Драться Илья Николаевич Харламов перестал давно, еще в золотую школьную пору окончательно убедившись, что этот способ восстановления справедливости не для него. Добро должно быть с кулаками, сказал какой-то сочинитель афоризмов. При этом он забыл добавить, что кулаки у добра должны быть достаточно тяжелые, чтобы неизменно одерживать победу. Потому что добро, которому походя, не напрягаясь, накидали по сопатке, ни у кого не вызывает сочувствия. В этом случае быть на стороне добра означает оказаться в компании мозгляка, который, хлюпая кровавыми соплями, ползает на карачках по полу, ощупью отыскивая свои разбитые очки. А кому оно надо, такое счастье?
Остальные способы в силу известных причин административно-родственного характера тоже не годились, и, совершив ряд необдуманных, продиктованных отчаянием поступков, которые, по счастью, не возымели вполне вероятных фатальных последствий, Харламов остался один на один с необходимостью опять смириться и оставить все, как есть. «Жуй дерьмо и улыбайся», — сказал устами своего героя один американский писатель; правда, в каком-то смысле Харламову было легче: по крайней мере, улыбаться во время еды его никто не заставлял.

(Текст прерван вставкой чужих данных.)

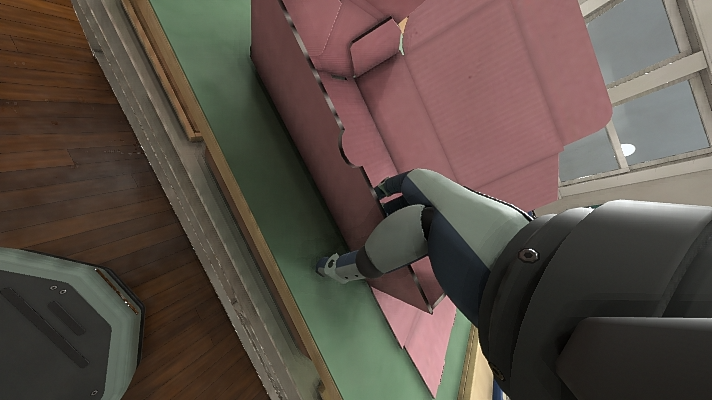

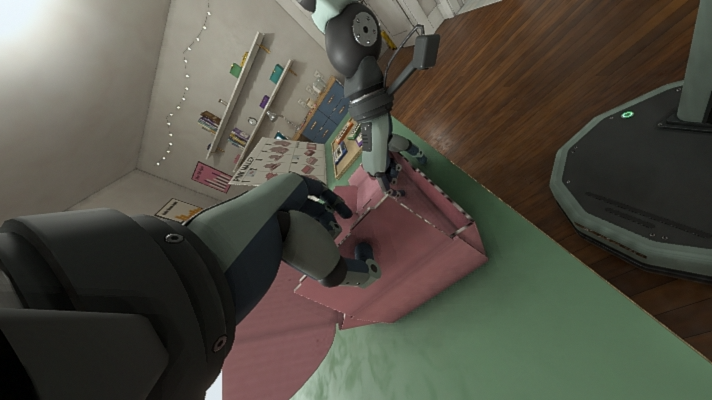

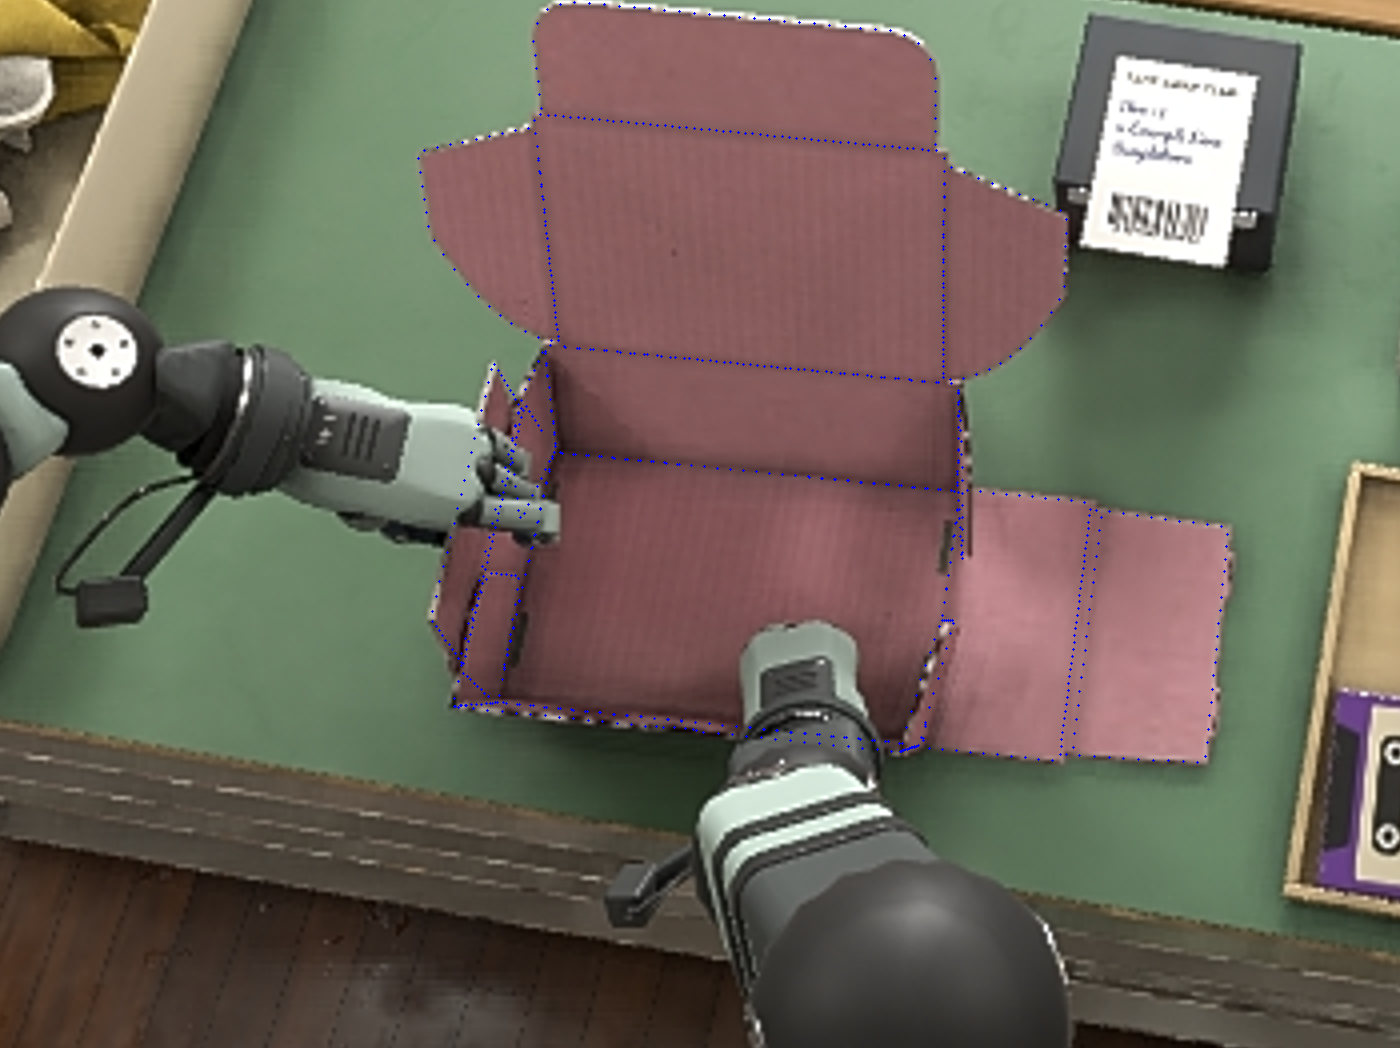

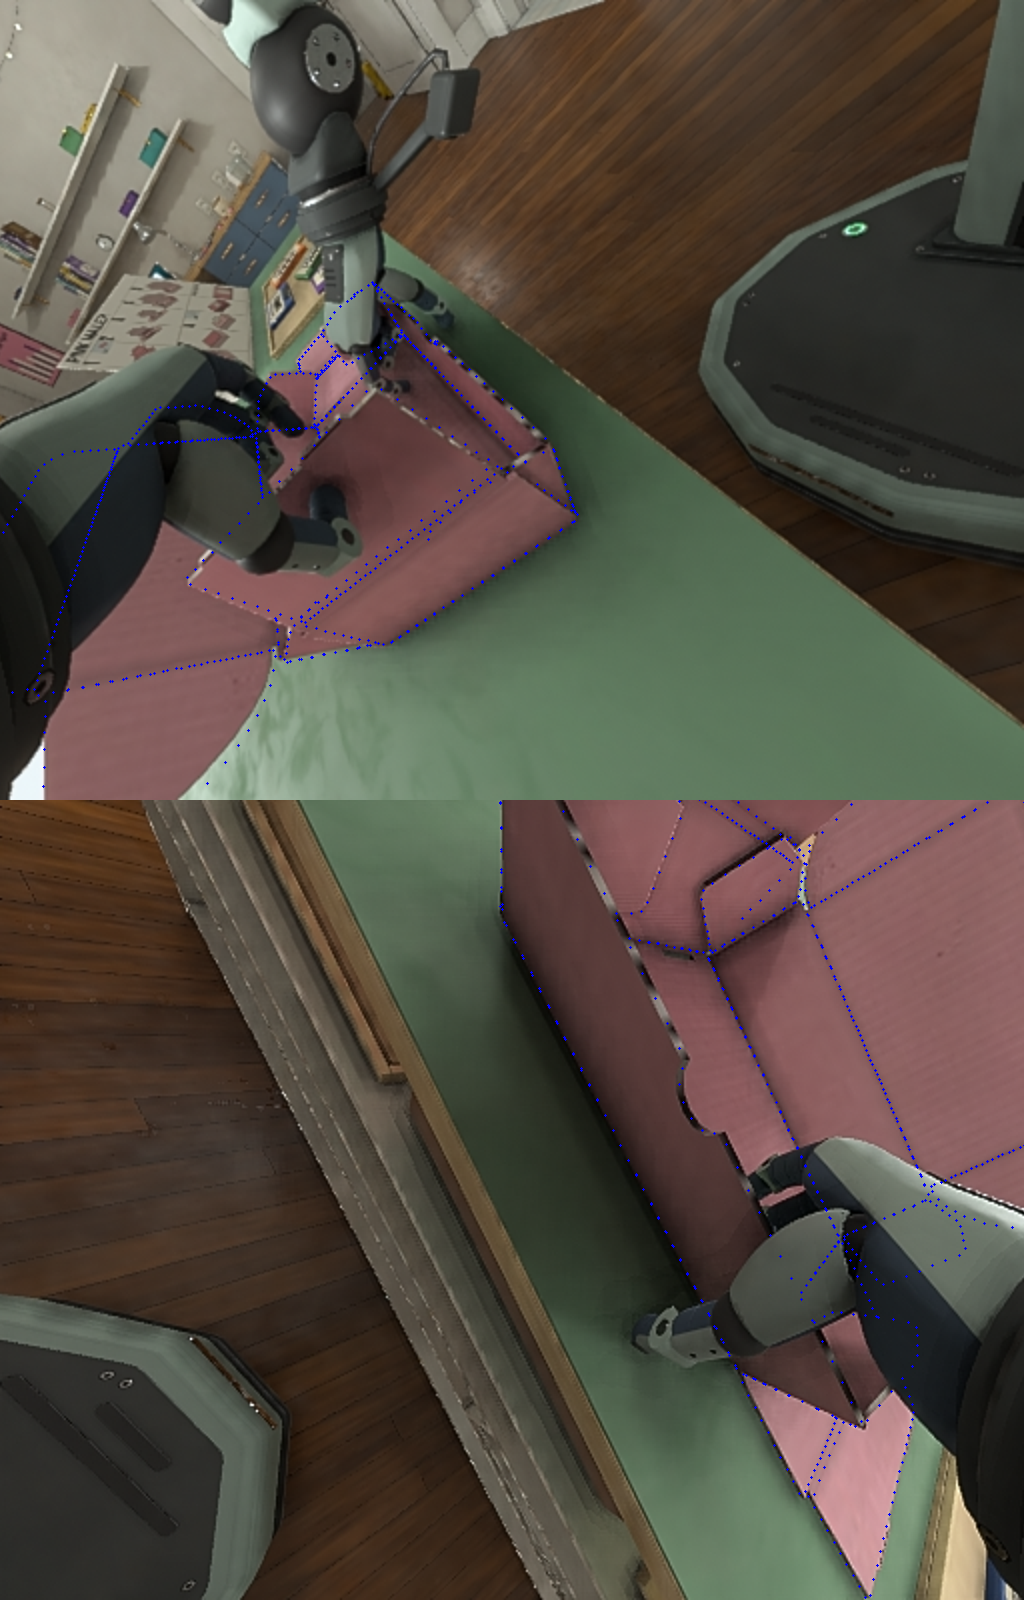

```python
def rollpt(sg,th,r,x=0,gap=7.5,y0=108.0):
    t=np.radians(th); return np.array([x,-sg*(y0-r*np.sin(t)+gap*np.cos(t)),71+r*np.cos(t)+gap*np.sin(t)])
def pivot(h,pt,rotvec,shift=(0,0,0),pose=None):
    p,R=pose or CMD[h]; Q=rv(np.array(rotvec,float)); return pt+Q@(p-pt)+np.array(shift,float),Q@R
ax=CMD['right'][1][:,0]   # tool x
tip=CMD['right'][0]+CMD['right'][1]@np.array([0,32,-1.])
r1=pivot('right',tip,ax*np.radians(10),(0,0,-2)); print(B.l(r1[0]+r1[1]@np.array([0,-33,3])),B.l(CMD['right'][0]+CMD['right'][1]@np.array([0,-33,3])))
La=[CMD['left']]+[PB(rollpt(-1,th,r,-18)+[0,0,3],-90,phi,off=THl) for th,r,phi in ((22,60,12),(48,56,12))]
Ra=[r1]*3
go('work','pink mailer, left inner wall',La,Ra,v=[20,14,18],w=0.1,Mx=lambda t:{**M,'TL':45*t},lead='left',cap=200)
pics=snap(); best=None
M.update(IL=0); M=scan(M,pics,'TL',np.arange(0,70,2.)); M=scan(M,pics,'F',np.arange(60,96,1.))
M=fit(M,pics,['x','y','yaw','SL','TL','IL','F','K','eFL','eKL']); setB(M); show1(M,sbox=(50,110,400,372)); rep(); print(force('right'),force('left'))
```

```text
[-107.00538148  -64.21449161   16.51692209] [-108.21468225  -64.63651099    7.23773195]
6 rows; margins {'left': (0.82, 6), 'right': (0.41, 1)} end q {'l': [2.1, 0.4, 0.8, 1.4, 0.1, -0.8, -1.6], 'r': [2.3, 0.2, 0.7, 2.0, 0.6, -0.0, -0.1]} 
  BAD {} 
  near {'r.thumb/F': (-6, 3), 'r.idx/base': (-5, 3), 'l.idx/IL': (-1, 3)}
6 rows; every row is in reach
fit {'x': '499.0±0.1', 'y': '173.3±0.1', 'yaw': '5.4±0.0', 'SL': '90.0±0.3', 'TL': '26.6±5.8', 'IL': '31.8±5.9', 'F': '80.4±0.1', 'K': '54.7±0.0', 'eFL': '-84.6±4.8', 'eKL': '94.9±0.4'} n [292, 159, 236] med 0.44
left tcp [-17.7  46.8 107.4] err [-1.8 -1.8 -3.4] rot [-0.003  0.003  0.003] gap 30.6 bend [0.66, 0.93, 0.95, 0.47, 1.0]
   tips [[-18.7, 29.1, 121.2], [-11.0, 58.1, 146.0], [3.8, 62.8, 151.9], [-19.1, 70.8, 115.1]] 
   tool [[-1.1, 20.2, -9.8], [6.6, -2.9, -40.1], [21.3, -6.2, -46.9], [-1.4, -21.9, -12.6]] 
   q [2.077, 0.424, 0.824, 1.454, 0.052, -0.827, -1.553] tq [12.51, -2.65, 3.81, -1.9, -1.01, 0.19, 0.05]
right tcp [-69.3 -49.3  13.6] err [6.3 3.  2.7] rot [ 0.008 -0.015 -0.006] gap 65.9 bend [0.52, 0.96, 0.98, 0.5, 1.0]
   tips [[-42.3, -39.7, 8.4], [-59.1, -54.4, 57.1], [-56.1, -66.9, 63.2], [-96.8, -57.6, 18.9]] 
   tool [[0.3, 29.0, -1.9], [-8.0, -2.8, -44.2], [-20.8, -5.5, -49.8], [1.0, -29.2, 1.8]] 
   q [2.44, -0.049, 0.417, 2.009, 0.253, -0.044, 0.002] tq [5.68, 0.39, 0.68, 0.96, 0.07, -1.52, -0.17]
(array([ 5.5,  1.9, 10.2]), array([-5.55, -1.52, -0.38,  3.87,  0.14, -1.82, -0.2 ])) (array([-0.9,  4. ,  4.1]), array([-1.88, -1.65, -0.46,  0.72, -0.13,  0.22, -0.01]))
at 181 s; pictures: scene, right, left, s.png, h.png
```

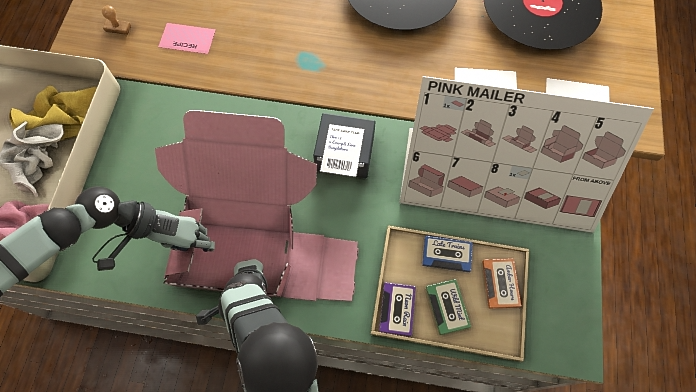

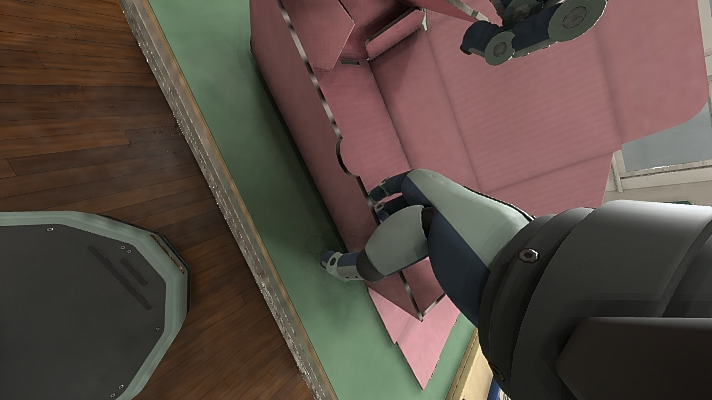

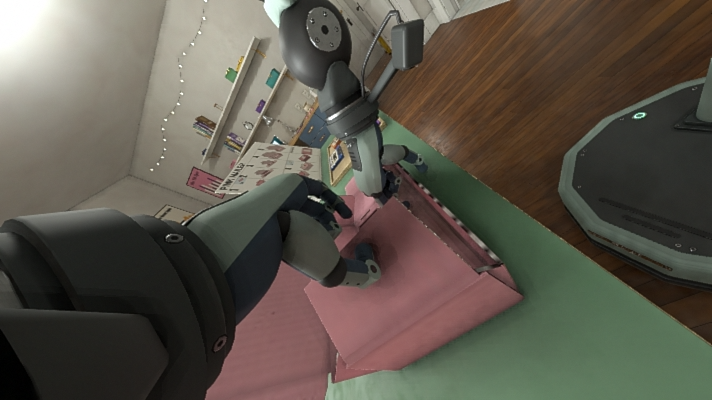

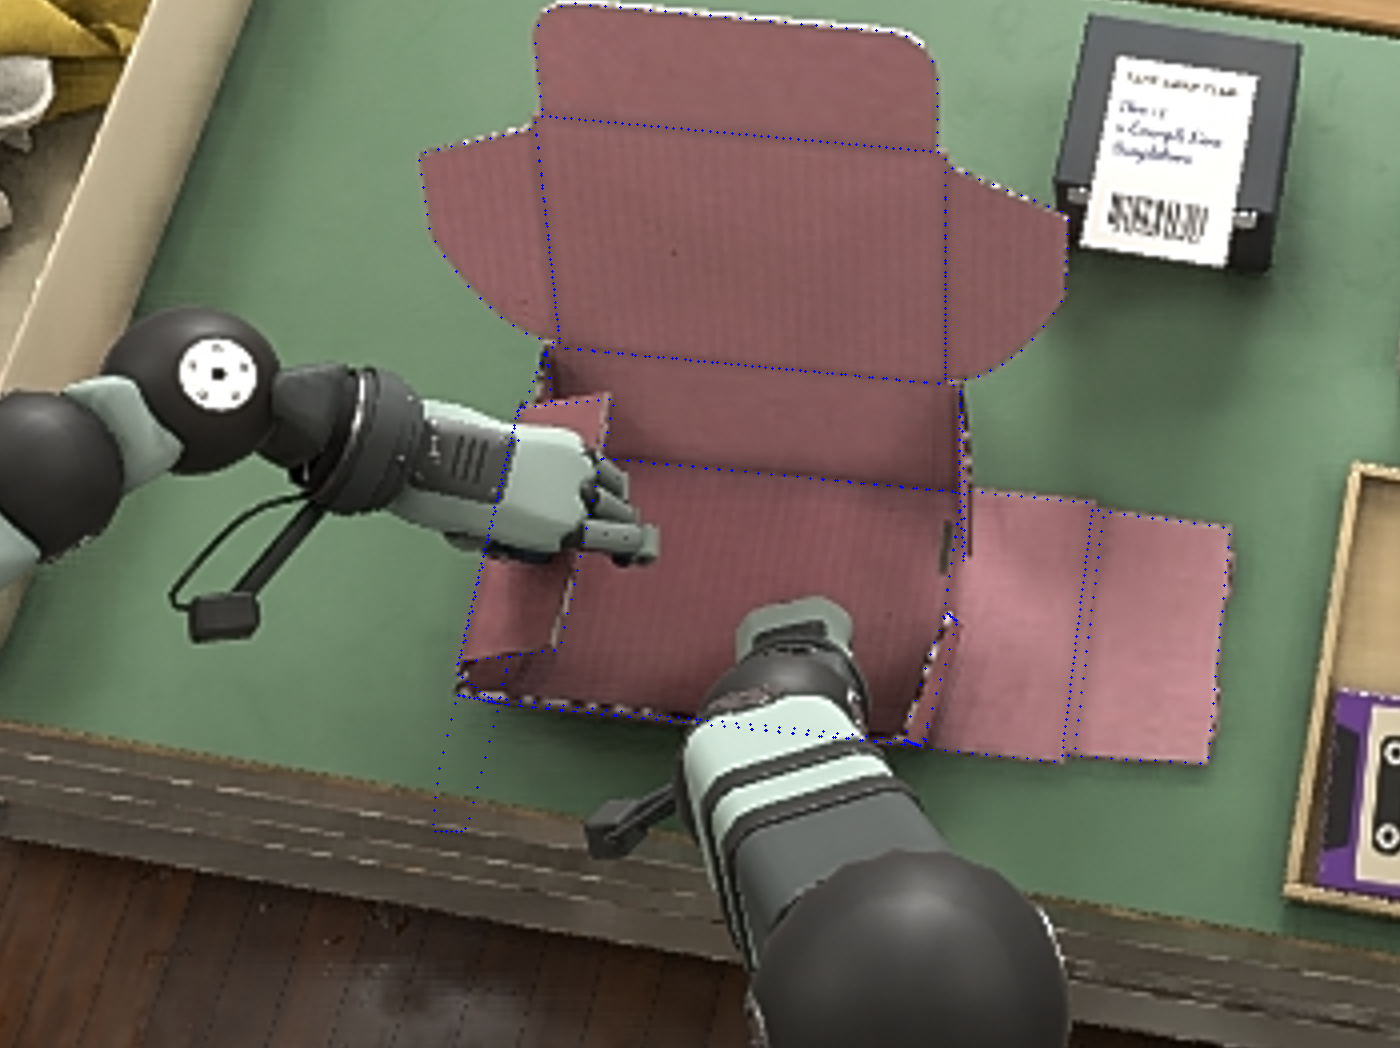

Со своим упорным характером и не до конца утраченными иллюзиями он мог бы стать для городского начальства настоящей занозой в заднице. С учетом некоторых особенностей местной специфики это сулило скорую и бесславную кончину с последующим погребением за счет городского бюджета. Но главный редактор «Мокшанской зари» Чулюйкин был мужик неглупый, толковый, ценил Харламова как добросовестного работника и незлого, хотя и нелепого человека и именно в силу доброго к нему отношения не давал Илье Николаевичу по-настоящему развернуться. «Бог терпел и нам велел», — это была его любимая поговорка; «Будет и на нашей улице праздник», — без особенной уверенности добавлял он иногда. Как все нормальные люди при должности, которым есть, что терять, он был еще тот конформист — тоже, впрочем, незлой, вполне себе приличный и где-то даже порядочный. Простой здравый смысл подсказывал, что его позиция единственно правильная из всех возможных, но душа и желудок этой позиции почему-то не принимали — желудок реагировал на благоразумные высказывания главного редактора приступами тошноты, а душа возмущенно заявляла: да лучше повеситься!